Ce bruit qu’est la voix fait l’objet d’un traitement particulier : la diction. Il s’agit du jeu savant de la bouche, des lèvres, de la langue et de la mâchoire, de leurs mouvements subtils et de leurs combinaisons avec le souffle et la respiration.

La parole a donc une dimension physique, physiologique.

Il faut l’envisager comme une pratique à part entière. Comme son nom l’indique, l’art oratoire est bien un art : il repose sur une technique et nécessite une aptitude physique – corporelle – particulière.

Lire aussi cet article : L’art oratoire doit être un art du corps et de l’esprit

Hélas, cette dimension physiologique de la parole ne fait pas vraiment l’objet d’un apprentissage chez l’enfant, ni d’une formation chez l’adulte. Ce n’est donc pas surprenant de voir que la plupart des gens éprouvent des difficultés à s’exprimer dès lors que la situation est inhabituelle ou stressante : par exemple quand il faut parler fort et longtemps, intervenir en public, se présenter devant un jury, utiliser un micro, répondre aux questions d’un journaliste, etc.

La voix se met alors à trembler, à bafouiller, pas seulement parce que nous avons le trac mais parce que notre articulation se relâche. La bouche se crispe ou se ramollit et certains mots sont « mâchés », avalés, mal prononcés…

A l’oral, les erreurs d’articulation ont un effet souvent bien pire que de grosses fautes de grammaire. (Certaines fautes sont d’ailleurs si fréquentes dans le langage courant qu’elles ne se remarquent même plus, même dans les discours officiels. Tandis qu’un bafouillage, un bégaiement ou le fait de trébucher sur un mot est aussitôt perçu et interprété comme un manque d’assurance, de sincérité ou de clarté dans les idées.)
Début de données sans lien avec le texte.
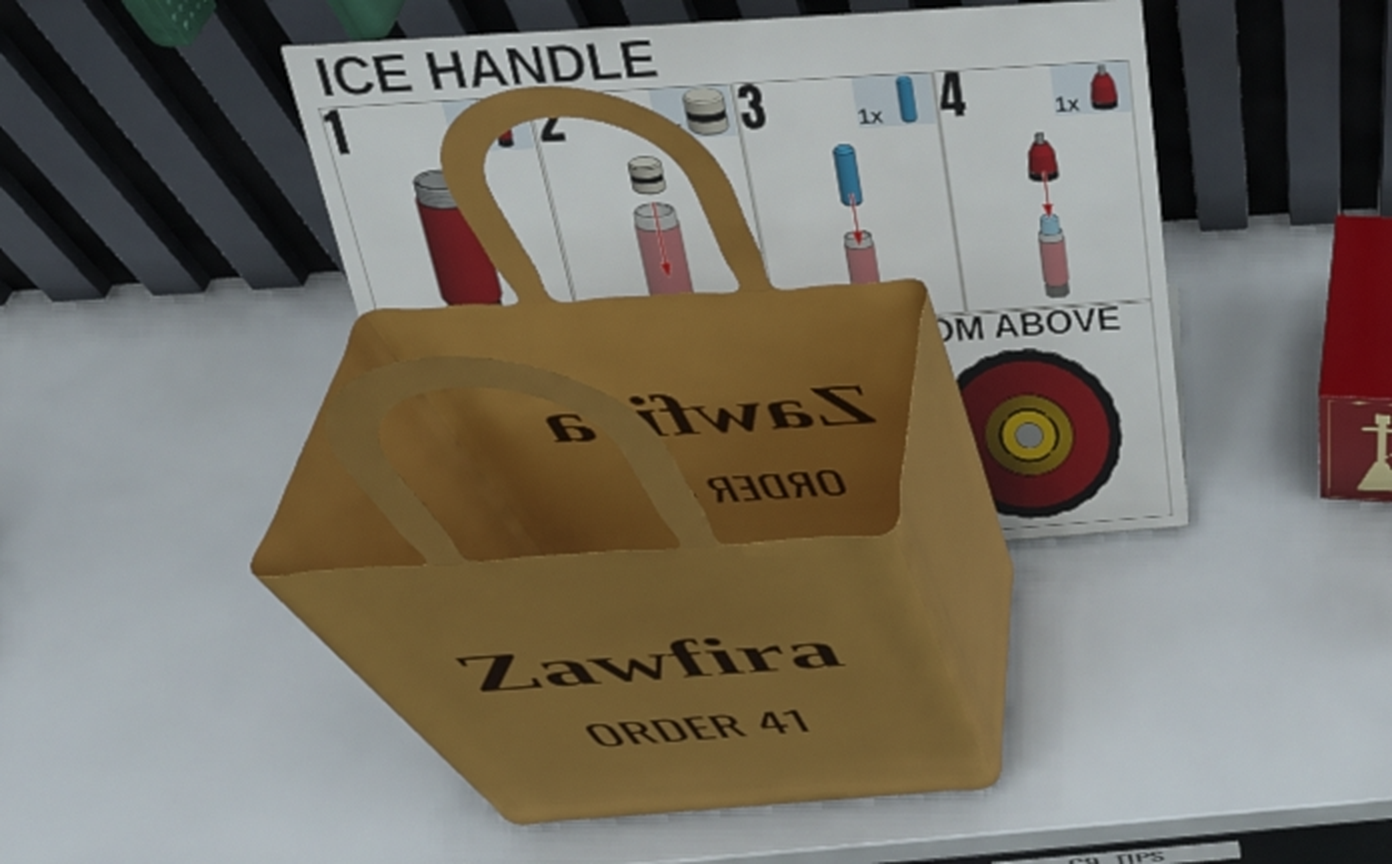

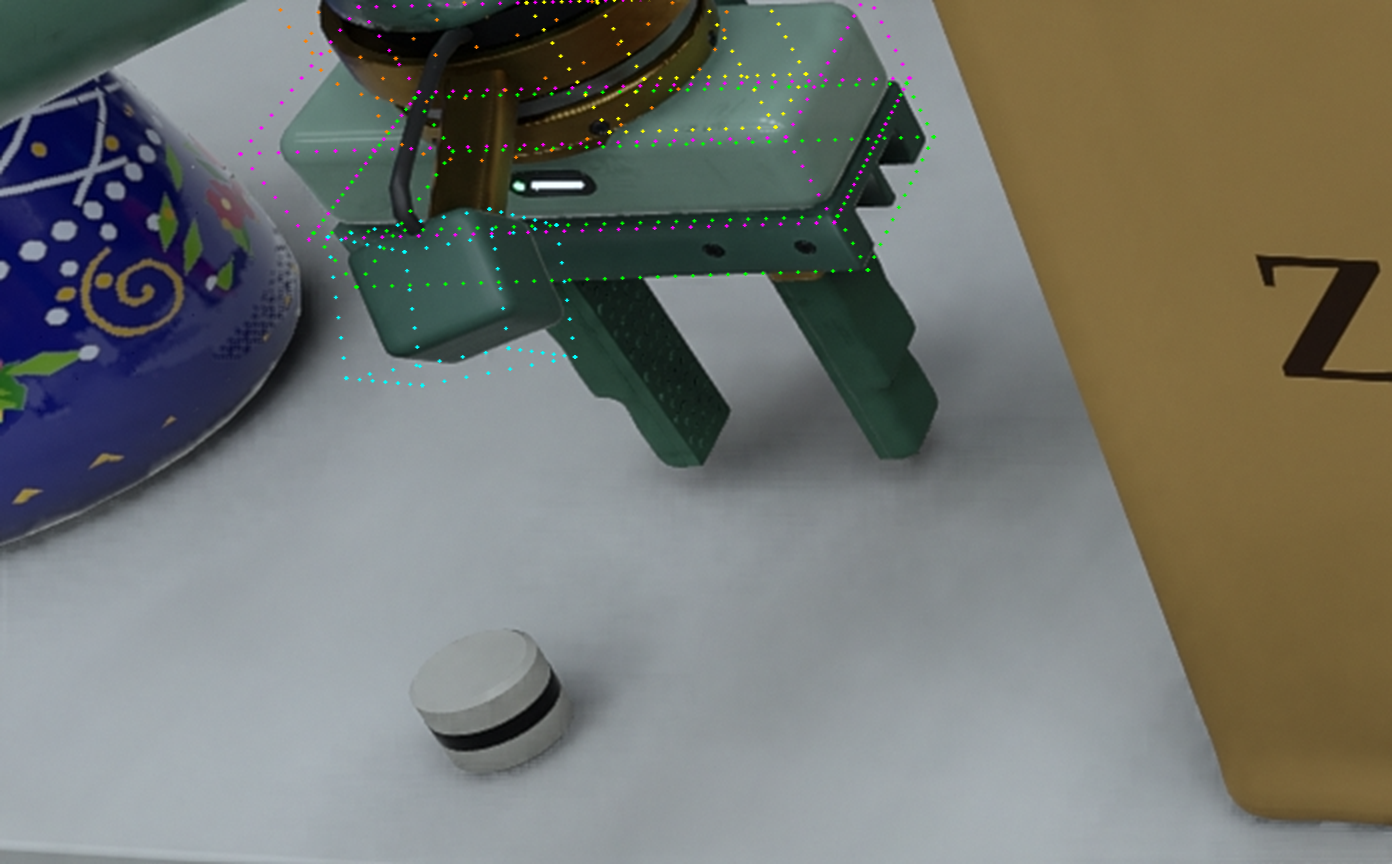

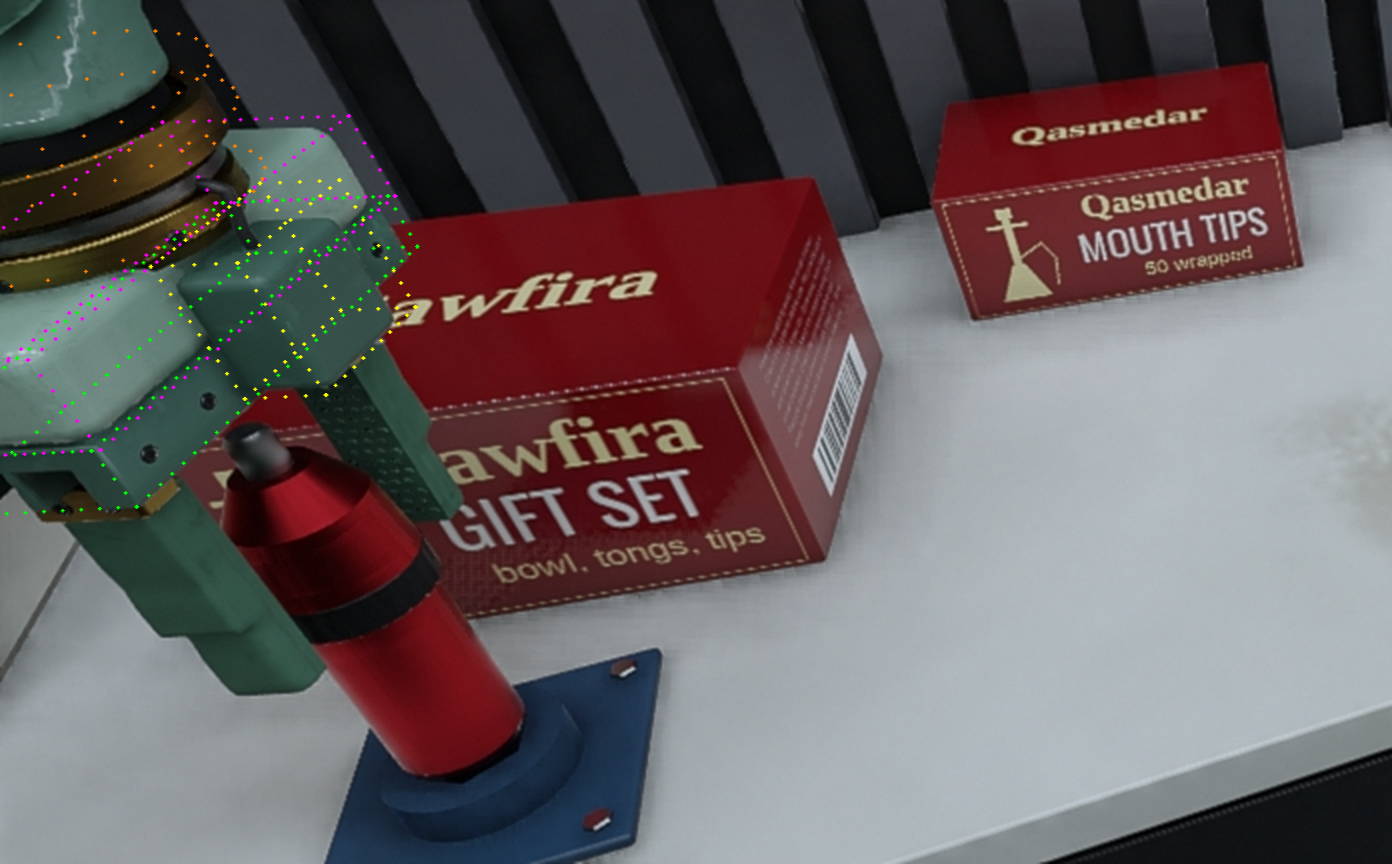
En ce sens, la dimension physiologique de la parole représente une difficulté majeure de l’art oratoire. Mais, pour cette même raison, elle peut aussi devenir la source d’un vrai plaisir

Un peu comme dans le sport. Quand on débute une nouvelle activité physique qui met en jeu des muscles que nous n’avons pas l’habitude de faire travailler, cela est difficile et parfois même douloureux. On ne comprend pas immédiatement ce qui se passe en nous, et il faut un minimum de pratique et d’entrainement pour sentir les bons mouvements à exécuter. Mais une fois entraîné, on y trouve une grande satisfaction, on finit même par avoir besoin de faire son sport régulièrement, quasi-quotidiennement !

De même, quand on commence à comprendre ce qui se passe vraiment dans sa propre bouche, dans l’acte de parler, quand on contrôle ses muscles buccaux pour prononcer les mots comme il faut, quand on se met véritablement à jouer avec sa langue, ses lèvres, sa mâchoire ou même son souffle, alors parler devient un plaisir – le plaisir de maîtriser la technique pour produire des sons plus purs, plus propres, plus beaux.

Et les mots deviennent des sortes de friandises qui mettent notre bouche en émoi, en créant des sensations nouvelles sur notre langue et nos lèvres. On se met à prononcer certaines phrases comme on fait rouler un bonbon sur le palais.

Il y a, au fond, quelque chose de gourmand dans le fait de parler…

Parler pourrait presque se ranger aux côtés des autres plaisirs de la bouche. La prononciation s’apparenterait à une forme de mastication, et rendre plus nette sa diction serait comme savourer un met raffiné.

A la manière d’un oenologue se délectant de toutes les nuances d’un grand cru, l’orateur doit apprendre à goûter ses propres mots et phrases, user de toutes les parties de sa langue et de son palais, sentir les vibrations de chaque syllabe, les détacher ou faire les liaisons, contrôler la résonance de sa voix et ses modulations, et déguster les sons ainsi produits.

L’orateur doit devenir « gourmand » de la parole. Il lui faut nourrir un appétit pour les discours et aimer parler autant qu’on peut aimer certains plaisirs charnels…

Pas étonnant que nombre de bons orateurs furent également de bons vivants, s’adonnant à l’art oratoire autant qu’ils appréciaient les arts de la table ! D’ailleurs, les repas ou banquets sont souvent des moments privilégiés pour le débat, la discussion et le libre échange d’idées dans la cordialité.